O chefe da divisão dos programas de educação, igualdade e cidadania da Câmara de Odivelas, Bruno Santos, admite que o acolhimento dos jovens nos últimos meses "não foi fácil" por se tratar "de um processo complexo montado num curto espaço de tempo".

"Tivemos dificuldades em encontrar professores disponíveis para poder disponibilizar este apoio suplementar" aos deslocados da guerra, reconhece Bruno Santos, que se mostra sensível aos ainda escassos conhecimentos de português dos jovens: "se houver a necessidade de reforço da língua portuguesa, podemos fazê-lo".

Esta iniciativa fez parte do programa "Férias em português", desenvolvido em julho para jovens deslocados da guerra na Ucrânia, em que as aulas decorriam de manhã e depois faziam atividades à tarde, como programas desportivos, idas à praia, aulas de 'surf' e experiências culturais.

Os jovens ucranianos em Odivelas olham para o início do ano letivo na sexta-feira com um misto de sentimentos, entre o entusiasmo de recomeçar as aulas e a vontade de regressar ao país do seu coração.

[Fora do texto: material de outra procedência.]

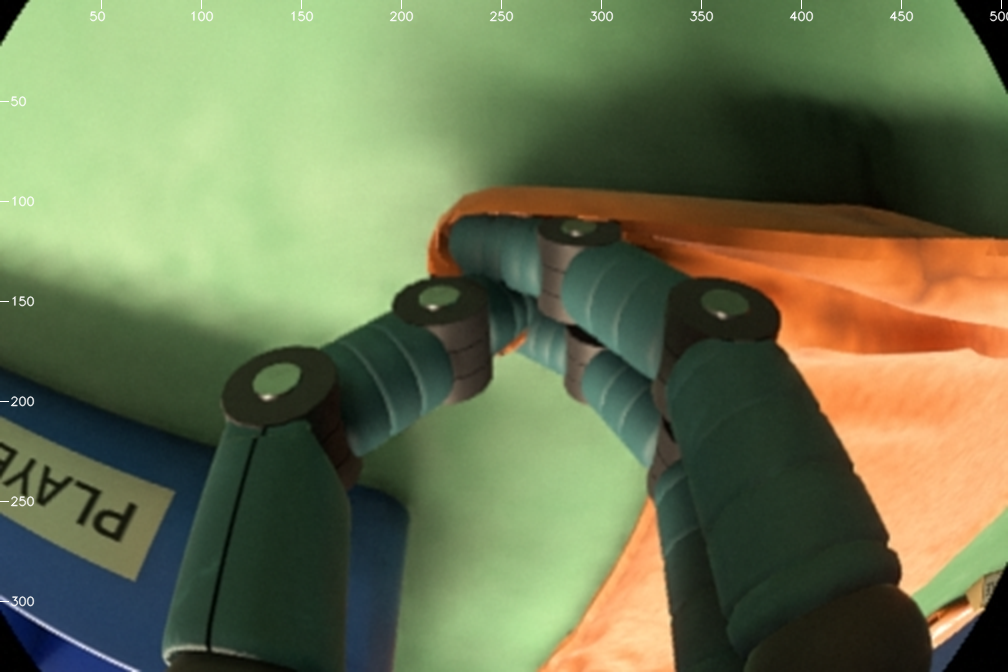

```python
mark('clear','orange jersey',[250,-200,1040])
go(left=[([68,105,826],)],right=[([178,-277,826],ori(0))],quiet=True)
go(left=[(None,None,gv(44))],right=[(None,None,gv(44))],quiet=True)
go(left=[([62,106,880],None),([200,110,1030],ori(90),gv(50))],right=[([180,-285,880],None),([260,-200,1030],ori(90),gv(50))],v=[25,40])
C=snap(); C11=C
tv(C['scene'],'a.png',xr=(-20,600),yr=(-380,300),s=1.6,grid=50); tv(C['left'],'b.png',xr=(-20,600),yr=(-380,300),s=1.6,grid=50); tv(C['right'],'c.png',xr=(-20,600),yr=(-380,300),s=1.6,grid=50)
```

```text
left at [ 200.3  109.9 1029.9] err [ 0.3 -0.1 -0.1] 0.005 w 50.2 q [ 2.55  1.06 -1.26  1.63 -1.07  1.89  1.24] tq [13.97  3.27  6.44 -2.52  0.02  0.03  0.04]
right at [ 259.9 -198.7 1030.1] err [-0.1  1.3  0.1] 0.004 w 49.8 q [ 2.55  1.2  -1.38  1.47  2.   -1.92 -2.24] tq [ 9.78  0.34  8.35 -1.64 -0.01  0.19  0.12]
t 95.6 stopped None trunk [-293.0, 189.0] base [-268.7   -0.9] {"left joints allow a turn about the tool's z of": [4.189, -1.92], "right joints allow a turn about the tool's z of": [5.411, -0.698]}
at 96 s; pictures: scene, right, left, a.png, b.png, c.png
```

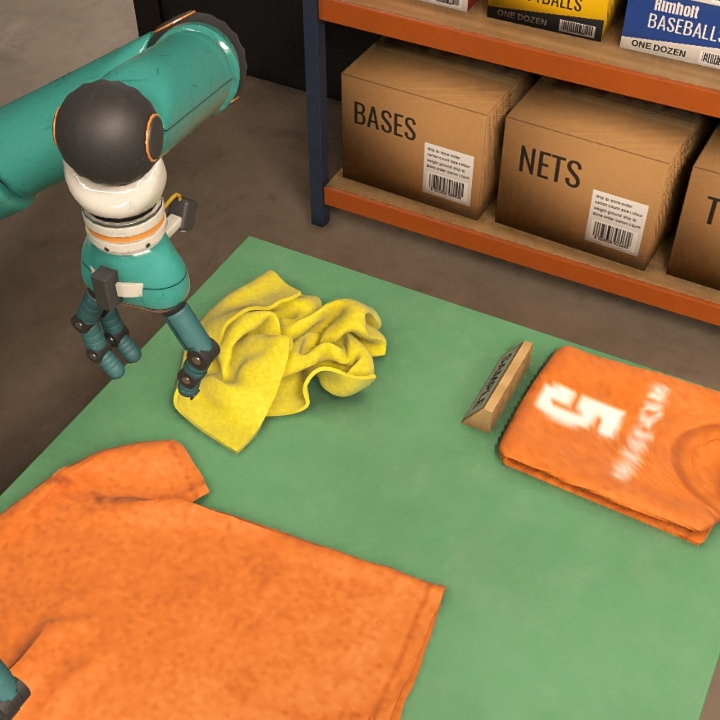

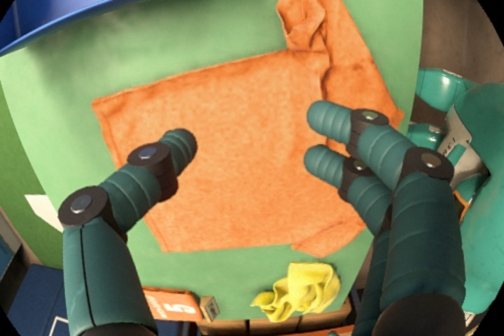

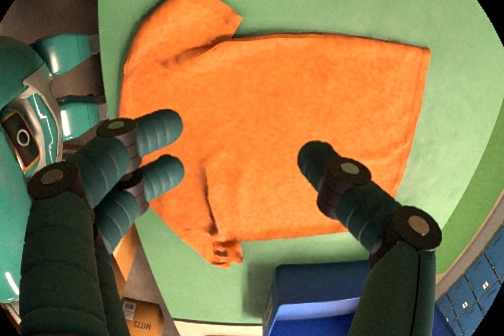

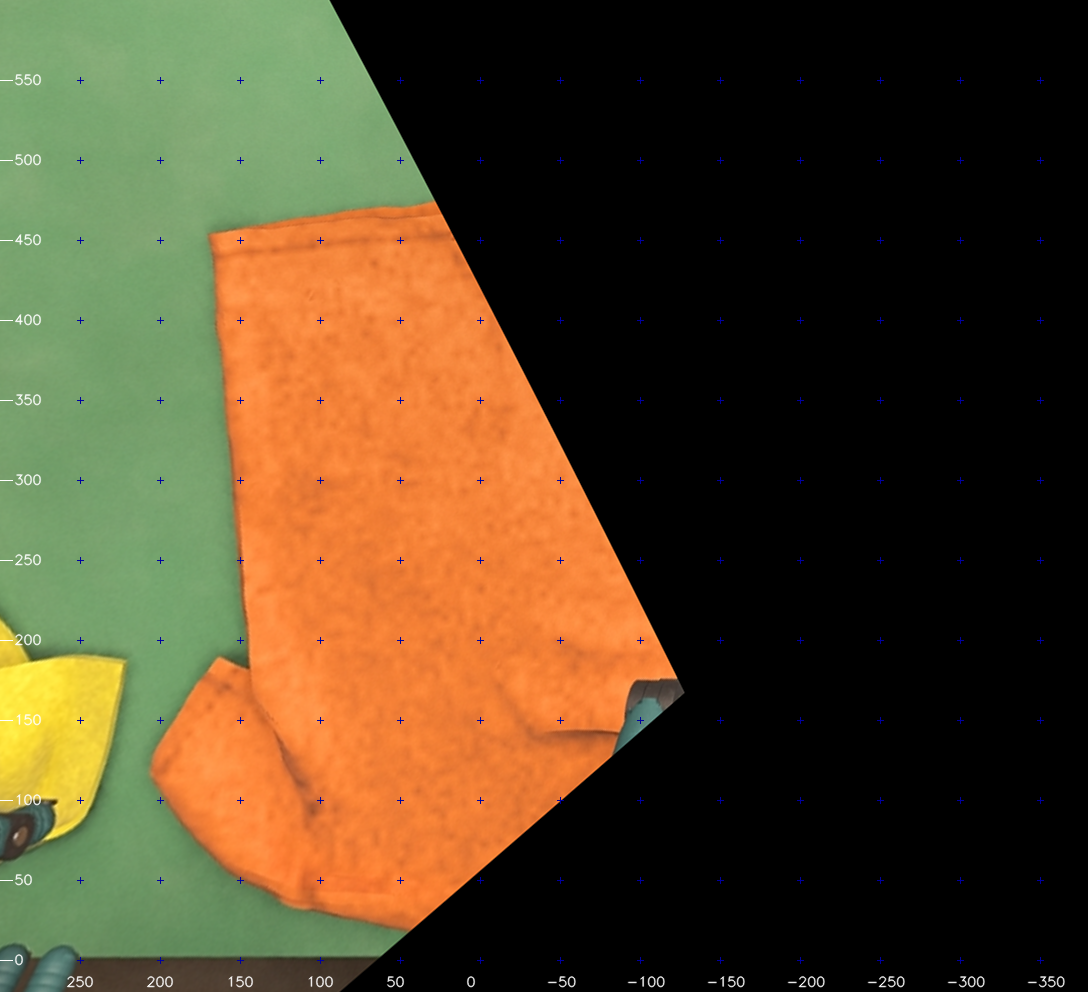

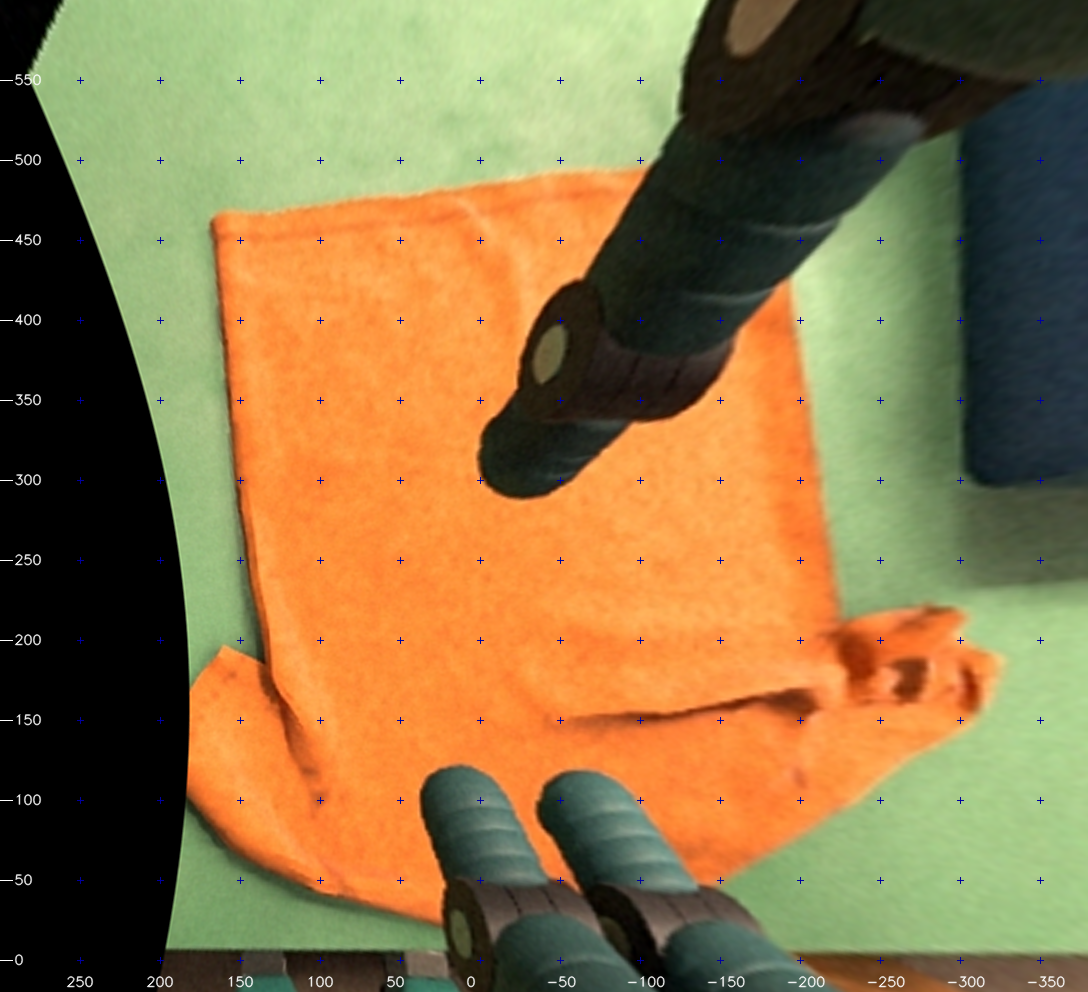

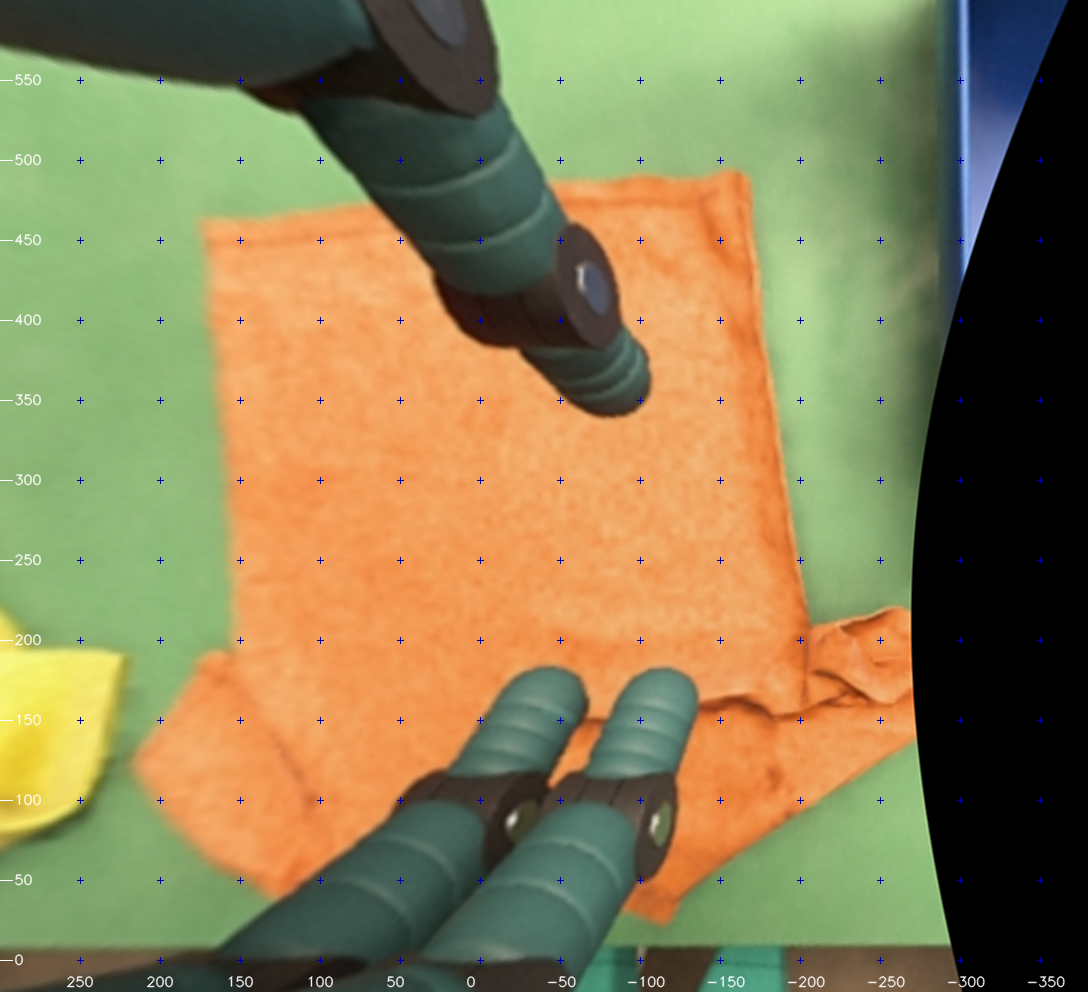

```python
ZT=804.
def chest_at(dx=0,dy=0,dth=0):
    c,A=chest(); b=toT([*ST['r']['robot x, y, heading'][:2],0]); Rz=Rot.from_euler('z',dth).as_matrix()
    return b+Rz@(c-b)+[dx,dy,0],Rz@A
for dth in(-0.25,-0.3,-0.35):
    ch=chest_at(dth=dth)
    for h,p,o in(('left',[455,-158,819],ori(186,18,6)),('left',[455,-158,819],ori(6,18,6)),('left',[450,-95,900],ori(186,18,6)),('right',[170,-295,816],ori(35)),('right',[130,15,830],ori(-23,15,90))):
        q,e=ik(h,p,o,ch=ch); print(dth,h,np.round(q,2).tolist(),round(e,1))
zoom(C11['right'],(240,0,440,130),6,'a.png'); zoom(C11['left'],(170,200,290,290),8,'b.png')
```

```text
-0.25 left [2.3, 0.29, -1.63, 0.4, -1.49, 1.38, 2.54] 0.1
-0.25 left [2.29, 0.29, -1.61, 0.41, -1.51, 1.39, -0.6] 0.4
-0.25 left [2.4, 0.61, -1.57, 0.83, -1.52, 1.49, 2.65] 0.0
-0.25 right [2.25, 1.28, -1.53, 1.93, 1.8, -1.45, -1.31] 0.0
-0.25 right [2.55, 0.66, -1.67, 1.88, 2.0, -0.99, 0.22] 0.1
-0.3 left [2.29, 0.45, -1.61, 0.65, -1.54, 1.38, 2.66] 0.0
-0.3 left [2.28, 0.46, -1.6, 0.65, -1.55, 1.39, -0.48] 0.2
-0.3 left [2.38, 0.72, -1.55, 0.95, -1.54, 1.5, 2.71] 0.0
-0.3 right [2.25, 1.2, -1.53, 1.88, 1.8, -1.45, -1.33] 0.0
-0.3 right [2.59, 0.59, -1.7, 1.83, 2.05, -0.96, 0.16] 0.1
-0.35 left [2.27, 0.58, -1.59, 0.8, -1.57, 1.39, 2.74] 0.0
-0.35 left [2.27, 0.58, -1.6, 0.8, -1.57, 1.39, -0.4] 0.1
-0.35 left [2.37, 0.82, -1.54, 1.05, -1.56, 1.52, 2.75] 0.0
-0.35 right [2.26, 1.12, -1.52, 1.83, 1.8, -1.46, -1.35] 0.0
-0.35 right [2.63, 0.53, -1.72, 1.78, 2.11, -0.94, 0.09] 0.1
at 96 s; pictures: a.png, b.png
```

Ainda assim, para os estudantes do ensino básico, é mais fácil estarem próximos do seu país: o ano letivo na Ucrânia começou em 1 de setembro e os alunos do ensino básico têm aulas 'online' a partir de Portugal nas escolas ucranianas. "Trabalham aqui de manhã e depois vão para as aulas da Ucrânia até à noite", descreve Anna, que diz admirar o esforço dos jovens.